Polyphenol oxidase in japanese pear (Pyrus communis var. mansamkil) was isolated, partially purified and its some properties were investigated. Polyacrylamide disc gel electrophoresis indicated two bands with polyphenol oxidase activity in the extract from acetone dry powder of par flesh. These two polyphenol oxidases (PPO A and PPO B) were purified through acetone precipitation and diethylaminoethyl cellulose column chromatography. PPO A and B were purified 7.8 fold and 8.7 fold by the present procedure, respectively. The Rm values of partially purified PPO A and B were estimated to be 0.58 and 0.68, respectively. The optimum temp, and pH of PPO A activity were $33^{\circ}C$ and pH 7.0, while those of PPO B were $30^{\circ}C$ and pH 4.2, respectively. Two PPO were unstable over the temperature of $60^{\circ}C$. The substrate specificity of pear PPO showed high affinity toward o-diphenolic compounds, especially catechol in PPO A and chlorogenic acid in PPO B, but inactive toward m-diphenol, p-diphenol and monophenols.

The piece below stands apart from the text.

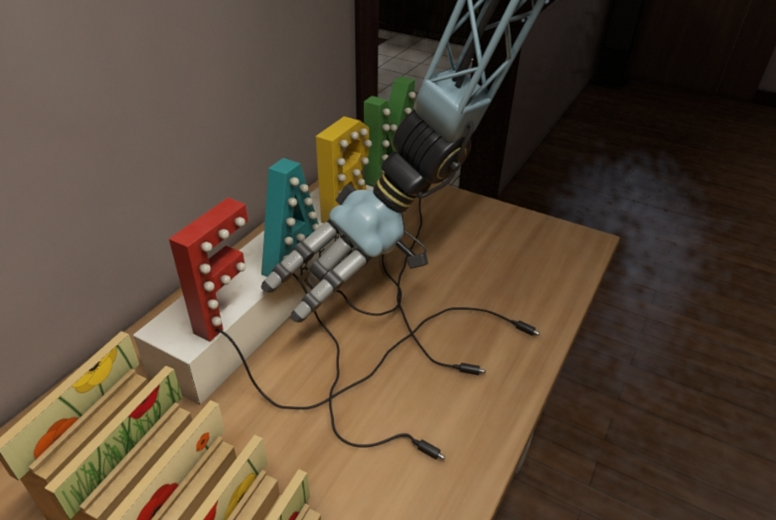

PPO A showed affinity toward the trihydroxyphenolic compound. $Zn^{{+}{+}}$ activated the PPO A activity but $Fe^{{+}{+}}$ inhibited PPO B activity, while $Fe^{{+}{+}}$ and $Zn^{{+}{+}}$ activated the PPO B activity, while $Fe^{{+}{+}}$ and $Zn^{{+}{+}}$ activated the PPO B activity but $K^+$, $Mg^{{+}{+}}$, $Ca^{{+}{+}}$ and $Hg^{{+}{+}}$ inhibited at 10mM concentration. $Cu^{{+}{+}}$ activated the enzyme action at low concentrations but inhibited at high concentration. Inhibition studies indicated that L-ascorbic acid, L-cysteine and thiourea were most potent. The Km values of PPO A and PPO B for catechol were 20mM and 14.3mM, respectively.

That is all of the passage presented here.